I was oblivious to 1Sound.
I knew that Rod Underhill -- an
attorney, author and member of the MP3.com founding group -- was up to
something new music-related, but I was sketchy on the details. That all changed
when Lana Crowley contacted me. Rod's partner in the venture wanted to talk to
me. He had some ideas that he wanted to bounce off of me. He wanted to know if
I was interested in lending a hand.
Why did Michael Danke want a piece of me? It could have been
a combination of things. I was one of the few indie artists to have sampled the
major label life when my band Paris By Air was briefly signed to Sony's
Columbia Records. I didn't exactly fit the mode of the starving musician. I had
an MBA. I was a writer-analyst for the Webby-award winning Motley Fool website.
Michael would later admit that he wanted me for my words. On
the MP3.com message board I had created a NO FEE SOPHIE persona, trying to
assist my fellow artists with tips and tricks for online, and offline,
promotion. I hosted virtual promo clinics. I kept my identity under wraps as
long as possible, but I welcomed the opportunity to take off my disguise under
my own terms. MP3.com took notice and had me write weekly promo tips that
appeared on the artist log-in page. MP3.com invited me to be the panel
moderator for the Getting Signed forum at its final ACE event in San Diego.

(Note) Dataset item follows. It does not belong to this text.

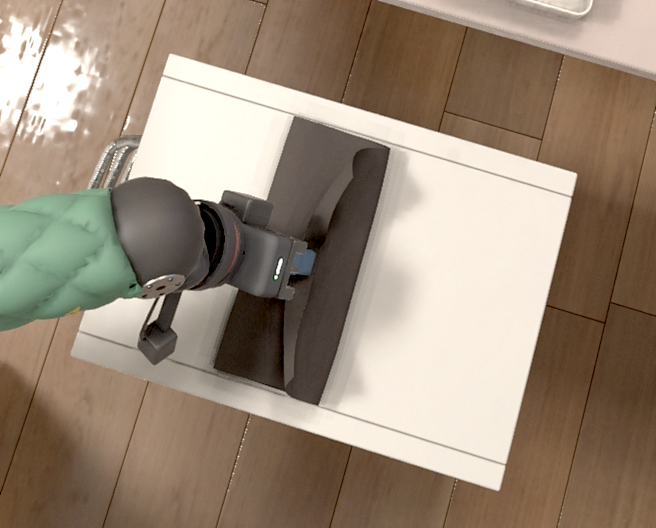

Michael appreciated my word weaving ways. He needed
editorial content for his new site and figured I would be a natural. He also
needed someone to moderate the 1Sound message board and he liked the way I was
able to remain diplomatically positive through many of the MP3.com flame wars.
I never bothered to ask if there was any money in it for me.
I wanted in. The more Michael told me of the 1Sound vision the more I realized
that it was the right way to go. The whole theme park concept where blogs,
satire and other editorial content would help draw an entirely different crowd
was appealing to me because I had long lamented how music sites had failed to
market beyond the ranks of fellow musicians.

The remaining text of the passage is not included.